Amín se estremeció. Trató de levantar los brazos; éstos no le obedecieron. En sus ojos palpitó el miedo. El pobre diablo estaba demasiado acostumbrado a encontrarse bajo influencia ajena y ahora era indefenso.
Polynov le sacó la pistola y la balanceó en la palma de la mano.
— ¿Ves esto?
De pronto, Amín se tiró de la silla arrodillándose en el suelo.
— ¡Eres poderoso, eres poderoso! — gritó él—. ¡Eres el más poderoso, nadie todavía supo convertir a Amín en piedra! ¡Tú matarás a Gregory y me salvarás a mí, mi señor! Amín conoce lo que tú necesitas, y Amín te lo dirá todo…
— ¡Habla!
Amín tiene razón, eres un buen señor. ¡Deshaz el embrujo, deshazlo, Amín te contará todo! Una vez Gregory muerto, me salvarás, me darás dinero, mucho dinero, yo compraré tierras, compraré al hijo de Gregory, le escupiré…
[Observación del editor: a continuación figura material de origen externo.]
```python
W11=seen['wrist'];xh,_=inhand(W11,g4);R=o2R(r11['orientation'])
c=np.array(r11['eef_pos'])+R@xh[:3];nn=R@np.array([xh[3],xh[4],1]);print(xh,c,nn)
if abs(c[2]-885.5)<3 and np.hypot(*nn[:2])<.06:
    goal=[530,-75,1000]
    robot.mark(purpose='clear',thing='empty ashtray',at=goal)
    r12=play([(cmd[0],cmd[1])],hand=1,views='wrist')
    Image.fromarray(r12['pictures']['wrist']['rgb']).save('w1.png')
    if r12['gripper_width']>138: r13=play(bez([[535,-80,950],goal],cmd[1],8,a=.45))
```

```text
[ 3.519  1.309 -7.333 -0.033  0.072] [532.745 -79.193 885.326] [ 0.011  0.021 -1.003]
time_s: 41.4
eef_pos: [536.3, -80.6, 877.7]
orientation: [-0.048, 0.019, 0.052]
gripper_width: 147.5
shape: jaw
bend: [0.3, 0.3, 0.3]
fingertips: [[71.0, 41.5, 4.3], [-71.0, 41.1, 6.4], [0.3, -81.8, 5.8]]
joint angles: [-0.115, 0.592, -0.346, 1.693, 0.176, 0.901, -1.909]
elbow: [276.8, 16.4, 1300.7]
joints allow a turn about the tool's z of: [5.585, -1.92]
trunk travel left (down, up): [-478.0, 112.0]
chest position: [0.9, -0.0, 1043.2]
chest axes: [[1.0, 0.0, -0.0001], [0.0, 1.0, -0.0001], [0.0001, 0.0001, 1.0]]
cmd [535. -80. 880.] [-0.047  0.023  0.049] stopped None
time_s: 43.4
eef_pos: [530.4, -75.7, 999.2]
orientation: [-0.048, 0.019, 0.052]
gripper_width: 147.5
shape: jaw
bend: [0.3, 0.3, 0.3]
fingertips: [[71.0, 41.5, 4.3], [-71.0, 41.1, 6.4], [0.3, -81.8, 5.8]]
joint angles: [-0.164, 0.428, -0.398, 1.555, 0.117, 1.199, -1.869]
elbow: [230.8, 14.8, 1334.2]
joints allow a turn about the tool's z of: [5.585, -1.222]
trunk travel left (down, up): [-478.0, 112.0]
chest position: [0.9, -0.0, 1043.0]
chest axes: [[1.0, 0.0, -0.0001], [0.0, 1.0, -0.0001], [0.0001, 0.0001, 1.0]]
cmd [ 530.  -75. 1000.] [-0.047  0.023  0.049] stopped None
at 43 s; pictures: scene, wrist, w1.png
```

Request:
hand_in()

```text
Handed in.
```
A los diez minutos Polynov ya estaba enterado de todo.
Ya solo, tardó mucho en tranquilizarse. No esperaba tal cosa. ¡Cuan fervorosamente creen en el milagro, cómo lo ansían, cuan ciegamente siguen al que les promete el milagro! No importa quién, no importa con qué objetivo… Les enseñaron a obedecer ante la fuerza, obedecer sumisamente, sin reflexionar, y tras el milagro ven una fuerza enorme, sobrenatural.
Polynov se estremeció de repugnancia.